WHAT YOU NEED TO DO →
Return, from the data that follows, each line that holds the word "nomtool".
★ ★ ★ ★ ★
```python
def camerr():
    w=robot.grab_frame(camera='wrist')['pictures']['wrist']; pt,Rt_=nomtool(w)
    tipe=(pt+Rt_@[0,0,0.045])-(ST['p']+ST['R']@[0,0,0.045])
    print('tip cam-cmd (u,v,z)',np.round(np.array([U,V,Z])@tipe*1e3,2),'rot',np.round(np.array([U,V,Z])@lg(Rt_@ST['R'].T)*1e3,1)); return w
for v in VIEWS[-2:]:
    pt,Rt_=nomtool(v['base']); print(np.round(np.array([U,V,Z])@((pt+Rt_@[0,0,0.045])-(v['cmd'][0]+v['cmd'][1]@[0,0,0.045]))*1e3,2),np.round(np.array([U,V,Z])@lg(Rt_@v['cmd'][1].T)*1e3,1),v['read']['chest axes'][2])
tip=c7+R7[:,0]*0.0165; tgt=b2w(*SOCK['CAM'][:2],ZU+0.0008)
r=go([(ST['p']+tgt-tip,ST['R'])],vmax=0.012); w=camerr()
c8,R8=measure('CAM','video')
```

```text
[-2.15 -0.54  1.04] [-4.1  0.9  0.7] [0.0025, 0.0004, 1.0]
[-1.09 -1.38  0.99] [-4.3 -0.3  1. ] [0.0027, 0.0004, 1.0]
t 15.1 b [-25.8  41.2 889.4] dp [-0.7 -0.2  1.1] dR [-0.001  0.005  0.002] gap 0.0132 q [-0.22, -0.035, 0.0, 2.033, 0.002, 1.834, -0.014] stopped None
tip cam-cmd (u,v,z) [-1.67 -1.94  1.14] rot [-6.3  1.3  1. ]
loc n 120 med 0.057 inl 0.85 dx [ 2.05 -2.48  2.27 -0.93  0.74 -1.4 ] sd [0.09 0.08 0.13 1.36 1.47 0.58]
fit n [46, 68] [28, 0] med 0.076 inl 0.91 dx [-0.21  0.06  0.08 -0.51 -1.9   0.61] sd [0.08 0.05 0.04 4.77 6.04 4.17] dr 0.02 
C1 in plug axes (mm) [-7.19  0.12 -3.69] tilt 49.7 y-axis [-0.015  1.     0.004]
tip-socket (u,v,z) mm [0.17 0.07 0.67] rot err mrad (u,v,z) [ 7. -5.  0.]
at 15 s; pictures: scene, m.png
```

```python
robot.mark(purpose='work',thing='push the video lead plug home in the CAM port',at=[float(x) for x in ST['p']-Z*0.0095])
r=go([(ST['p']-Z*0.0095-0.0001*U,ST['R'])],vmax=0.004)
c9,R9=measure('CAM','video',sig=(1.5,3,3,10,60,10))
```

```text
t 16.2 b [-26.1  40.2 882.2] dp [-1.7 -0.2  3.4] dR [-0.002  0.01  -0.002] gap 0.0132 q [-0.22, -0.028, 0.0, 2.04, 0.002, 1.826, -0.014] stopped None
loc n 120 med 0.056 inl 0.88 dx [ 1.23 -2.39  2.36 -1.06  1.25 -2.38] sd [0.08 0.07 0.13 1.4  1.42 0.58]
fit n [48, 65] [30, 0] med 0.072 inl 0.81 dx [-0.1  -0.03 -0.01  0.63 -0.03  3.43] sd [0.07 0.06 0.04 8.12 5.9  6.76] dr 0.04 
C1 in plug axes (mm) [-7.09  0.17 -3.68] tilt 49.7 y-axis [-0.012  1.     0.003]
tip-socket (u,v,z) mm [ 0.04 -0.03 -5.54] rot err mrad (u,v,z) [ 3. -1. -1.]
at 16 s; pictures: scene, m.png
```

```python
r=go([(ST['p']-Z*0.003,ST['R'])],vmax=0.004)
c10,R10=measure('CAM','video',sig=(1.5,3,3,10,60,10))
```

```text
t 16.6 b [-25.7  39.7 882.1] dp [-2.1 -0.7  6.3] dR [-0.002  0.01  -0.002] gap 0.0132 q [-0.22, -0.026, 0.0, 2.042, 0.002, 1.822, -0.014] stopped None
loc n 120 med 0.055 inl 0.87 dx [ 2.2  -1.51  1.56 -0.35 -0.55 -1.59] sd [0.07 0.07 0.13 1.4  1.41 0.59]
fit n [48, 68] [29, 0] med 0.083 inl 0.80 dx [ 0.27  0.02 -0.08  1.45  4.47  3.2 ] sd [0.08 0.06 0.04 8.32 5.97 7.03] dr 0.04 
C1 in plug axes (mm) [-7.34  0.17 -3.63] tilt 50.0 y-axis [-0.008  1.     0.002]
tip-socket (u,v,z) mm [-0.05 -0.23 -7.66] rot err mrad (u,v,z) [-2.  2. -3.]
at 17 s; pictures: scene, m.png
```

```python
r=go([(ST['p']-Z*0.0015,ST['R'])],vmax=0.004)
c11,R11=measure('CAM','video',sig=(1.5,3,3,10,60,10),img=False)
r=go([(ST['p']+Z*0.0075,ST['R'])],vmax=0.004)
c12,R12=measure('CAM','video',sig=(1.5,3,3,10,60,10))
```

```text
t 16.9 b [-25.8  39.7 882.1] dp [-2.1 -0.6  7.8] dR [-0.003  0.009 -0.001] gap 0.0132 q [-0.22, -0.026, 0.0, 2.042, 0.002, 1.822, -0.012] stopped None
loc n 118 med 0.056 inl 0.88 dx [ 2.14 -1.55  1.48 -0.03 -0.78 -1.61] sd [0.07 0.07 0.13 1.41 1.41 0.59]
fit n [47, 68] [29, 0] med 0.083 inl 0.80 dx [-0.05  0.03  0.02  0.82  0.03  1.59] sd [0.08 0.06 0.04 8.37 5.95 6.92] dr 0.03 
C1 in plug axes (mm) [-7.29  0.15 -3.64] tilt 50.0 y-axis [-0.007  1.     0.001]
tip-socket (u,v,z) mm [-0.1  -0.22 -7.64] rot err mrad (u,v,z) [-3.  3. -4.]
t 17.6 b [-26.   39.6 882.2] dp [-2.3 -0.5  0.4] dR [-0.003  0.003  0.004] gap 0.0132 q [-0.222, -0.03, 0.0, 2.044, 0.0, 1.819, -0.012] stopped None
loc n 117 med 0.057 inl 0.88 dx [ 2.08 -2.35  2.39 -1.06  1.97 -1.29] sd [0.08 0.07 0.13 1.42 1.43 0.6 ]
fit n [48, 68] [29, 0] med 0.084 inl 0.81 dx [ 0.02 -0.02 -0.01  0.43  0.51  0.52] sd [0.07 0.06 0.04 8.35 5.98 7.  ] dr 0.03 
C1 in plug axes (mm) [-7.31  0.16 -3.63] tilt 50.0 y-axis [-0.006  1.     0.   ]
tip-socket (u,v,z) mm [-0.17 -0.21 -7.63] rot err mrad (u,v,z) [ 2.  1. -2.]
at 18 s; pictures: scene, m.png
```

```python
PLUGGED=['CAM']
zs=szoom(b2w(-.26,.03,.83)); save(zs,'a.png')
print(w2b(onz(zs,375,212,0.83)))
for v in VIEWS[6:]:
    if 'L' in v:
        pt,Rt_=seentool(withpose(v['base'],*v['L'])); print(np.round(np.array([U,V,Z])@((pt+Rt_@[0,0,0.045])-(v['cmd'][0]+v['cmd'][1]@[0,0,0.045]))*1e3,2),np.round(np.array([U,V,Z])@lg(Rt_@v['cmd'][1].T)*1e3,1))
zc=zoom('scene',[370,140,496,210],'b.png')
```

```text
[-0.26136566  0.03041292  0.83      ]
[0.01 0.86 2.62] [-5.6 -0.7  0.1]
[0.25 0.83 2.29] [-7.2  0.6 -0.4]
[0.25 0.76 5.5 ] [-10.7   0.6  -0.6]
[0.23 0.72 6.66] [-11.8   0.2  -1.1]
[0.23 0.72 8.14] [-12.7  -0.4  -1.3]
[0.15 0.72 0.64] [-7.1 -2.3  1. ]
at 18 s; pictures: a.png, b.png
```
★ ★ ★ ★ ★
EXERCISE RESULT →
    w=robot.grab_frame(camera='wrist')['pictures']['wrist']; pt,Rt_=nomtool(w)
    pt,Rt_=nomtool(v['base']); print(np.round(np.array([U,V,Z])@((pt+Rt_@[0,0,0.045])-(v['cmd'][0]+v['cmd'][1]@[0,0,0.045]))*1e3,2),np.round(np.array([U,V,Z])@lg(Rt_@v['cmd'][1].T)*1e3,1),v['read']['chest axes'][2])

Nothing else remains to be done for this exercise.